The president in December, you will recall, was Joe Biden.

This context is useful when considering The Washington Post’s report about Trump’s pitch to oil industry leaders last week.

“You all are wealthy enough, he said, that you should raise $1 billion to return me to the White House,” The Post’s Josh Dawsey and Maxine Joselow reported. “At the dinner, he vowed to immediately reverse dozens of President Biden’s environmental rules and policies and stop new ones from being enacted, according to people with knowledge of the meeting, who spoke on the condition of anonymity to describe a private conversation.”

Dawsey and Joselow added: “Giving $1 billion would be a ‘deal,’ Trump said, because of the taxation and regulation they would avoid thanks to him, according to the people.”

Trump has long predicated his politics on the idea that oil production is being unwisely hampered, particularly by the Biden administration. He has claimed repeatedly, and falsely, that the United States was energy independent under his administration and not under Biden’s. (The week in which the gap between oil imports and exports was narrowest occurred in February 2023, also under Biden.) When Trump told Fox News host Sean Hannity that he wanted to be a dictator for his first day in office, one of the two reasons he offered for being granted unlimited power was so that he could “drill, baby, drill.”

That this claim doesn’t comport with reality is obviously not disconcerting to Trump. He uses this rhetoric not as an actual critique of policy but to evoke the same sense of nostalgia and fear about a changing world that his “Make America Great Again” motto spurs. His complaints about how showers have too little water pressure or about how gas stoves are better or whatever are not fundamentally about what’s actually happening or why; they’re about how they are trying to make you conform to a new, liberal, awful world. How they are taking what’s yours. (His complaints about wind turbines, by contrast, are rooted in a much deeper mythology.)

Speaking to those oil executives, Trump was making a similar pitch. Yes, he was pledging to block or reverse Biden policies centered on moving away from fossil-fuel consumption. But he was pledging more broadly to be a president who sees climate action as anathema. Someone who would prevent the world from moving forward and prevent the executives’ power and wealth from moving somewhere else.

A $1 billion investment in the Trump presidency, the pitch went, would mean a president who would be a philosophical ally, rather than merely an economic one.

Big Oil won Round 1 in this fight. With the help of Republican legislators and Trump’s 2016 election, the Obama administration’s efforts to bolster the green-energy economy hit a brick wall. The long-term effects of that were encapsulated in a New York Times story this week. “China Rules the Green Economy,” its headline read. “Here’s Why That’s a Problem for Biden.”

“The United States is balancing two competing goals,” the story said. “The Biden administration wants to cut planet-warming emissions by encouraging people to buy things like [electric vehicles] and solar panels, but it also wants people to buy American, not Chinese. Its concern is that Chinese dominance of the global market for these essential technologies would harm the U.S. economy and national security.”

This was precisely the warning that environmental advocates were offering a decade ago as green-energy industries were emerging. Now it’s a political challenge for the guy who was then vice president.

Biden’s infrastructure bill included spending on green industries, such as battery manufacturing. That has made it a focus of criticism from Trump and others, who conflate it with the “Green New Deal” — itself a proposal that got much more traction as a right-wing talking point than as a political effort.

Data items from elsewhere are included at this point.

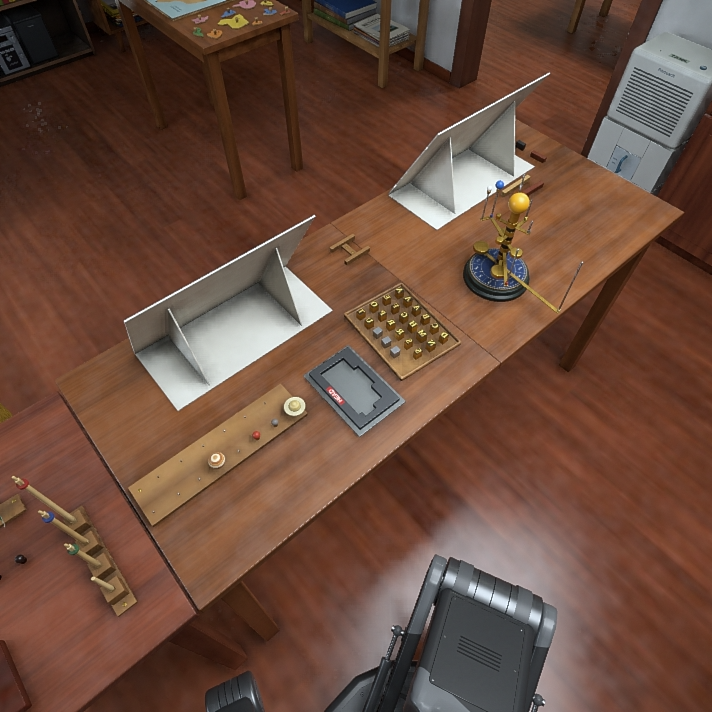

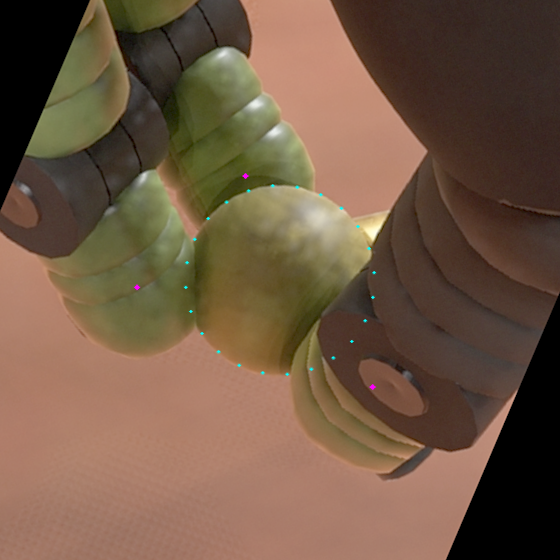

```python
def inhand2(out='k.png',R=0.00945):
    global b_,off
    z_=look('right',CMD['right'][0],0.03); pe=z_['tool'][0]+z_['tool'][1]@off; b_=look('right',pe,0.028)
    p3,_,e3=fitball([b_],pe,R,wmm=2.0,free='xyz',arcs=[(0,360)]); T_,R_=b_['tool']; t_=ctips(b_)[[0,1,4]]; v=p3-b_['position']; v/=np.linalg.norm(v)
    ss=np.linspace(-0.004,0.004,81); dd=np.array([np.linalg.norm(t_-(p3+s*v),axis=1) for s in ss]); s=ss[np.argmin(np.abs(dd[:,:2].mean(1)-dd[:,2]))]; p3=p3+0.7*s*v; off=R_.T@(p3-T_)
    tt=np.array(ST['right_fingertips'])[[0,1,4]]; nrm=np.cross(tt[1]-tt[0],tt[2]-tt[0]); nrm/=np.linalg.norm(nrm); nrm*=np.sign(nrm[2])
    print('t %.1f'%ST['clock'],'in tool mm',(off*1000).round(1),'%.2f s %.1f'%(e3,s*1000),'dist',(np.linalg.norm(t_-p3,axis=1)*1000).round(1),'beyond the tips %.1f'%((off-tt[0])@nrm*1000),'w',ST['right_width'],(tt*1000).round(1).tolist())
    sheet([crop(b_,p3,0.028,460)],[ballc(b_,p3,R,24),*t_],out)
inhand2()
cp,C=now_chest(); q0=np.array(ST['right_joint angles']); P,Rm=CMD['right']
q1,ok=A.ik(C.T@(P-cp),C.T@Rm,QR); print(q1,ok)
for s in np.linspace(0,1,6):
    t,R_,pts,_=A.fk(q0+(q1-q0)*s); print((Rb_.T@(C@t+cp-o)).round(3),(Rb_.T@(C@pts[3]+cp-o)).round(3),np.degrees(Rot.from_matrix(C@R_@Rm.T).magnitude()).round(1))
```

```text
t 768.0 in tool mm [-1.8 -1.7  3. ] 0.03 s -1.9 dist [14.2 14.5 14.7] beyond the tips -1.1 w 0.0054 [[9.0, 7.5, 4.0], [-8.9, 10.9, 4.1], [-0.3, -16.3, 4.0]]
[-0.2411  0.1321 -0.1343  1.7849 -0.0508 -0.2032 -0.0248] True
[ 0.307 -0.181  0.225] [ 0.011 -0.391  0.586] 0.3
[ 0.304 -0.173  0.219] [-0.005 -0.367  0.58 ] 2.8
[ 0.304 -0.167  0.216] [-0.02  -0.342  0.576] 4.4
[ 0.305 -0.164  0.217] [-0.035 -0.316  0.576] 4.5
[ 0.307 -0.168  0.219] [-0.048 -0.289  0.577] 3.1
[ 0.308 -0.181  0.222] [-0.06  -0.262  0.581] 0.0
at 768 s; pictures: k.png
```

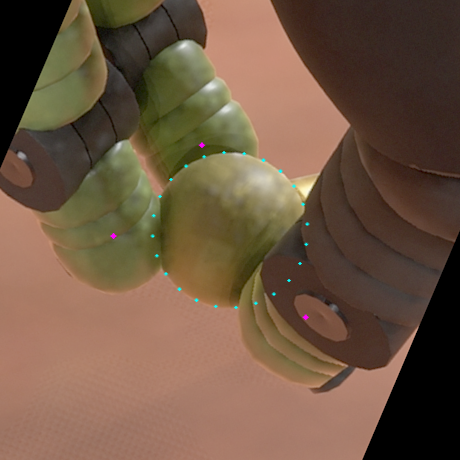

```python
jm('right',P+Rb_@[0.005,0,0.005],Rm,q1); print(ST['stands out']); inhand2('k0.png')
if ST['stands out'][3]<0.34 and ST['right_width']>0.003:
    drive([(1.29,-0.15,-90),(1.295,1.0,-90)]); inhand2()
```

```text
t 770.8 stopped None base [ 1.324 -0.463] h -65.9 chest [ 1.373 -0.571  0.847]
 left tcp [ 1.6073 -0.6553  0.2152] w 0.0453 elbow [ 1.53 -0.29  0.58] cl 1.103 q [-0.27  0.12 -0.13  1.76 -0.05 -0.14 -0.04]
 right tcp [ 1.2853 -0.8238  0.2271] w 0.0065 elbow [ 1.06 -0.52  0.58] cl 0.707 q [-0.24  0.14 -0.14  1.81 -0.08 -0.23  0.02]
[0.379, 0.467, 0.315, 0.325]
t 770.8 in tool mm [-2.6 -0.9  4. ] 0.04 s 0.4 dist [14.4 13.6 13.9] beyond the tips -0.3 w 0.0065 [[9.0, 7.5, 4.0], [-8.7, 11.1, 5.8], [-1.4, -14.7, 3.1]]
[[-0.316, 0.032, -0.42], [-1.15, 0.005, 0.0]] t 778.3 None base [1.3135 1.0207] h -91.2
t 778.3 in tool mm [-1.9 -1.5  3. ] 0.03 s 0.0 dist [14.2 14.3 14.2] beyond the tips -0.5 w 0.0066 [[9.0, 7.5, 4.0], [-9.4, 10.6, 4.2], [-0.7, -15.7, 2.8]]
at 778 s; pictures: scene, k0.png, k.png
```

If Trump wins in November, he would be in position to sign legislation or direct funding in ways that again hamper the growth of green industries.

That would be a very practical manifestation of his allegiance to the oil industry. But the quid pro quo he offered the executives was the same one he offers the rest of his base: Give me your support and I will keep American culture from changing in ways you don’t want it to.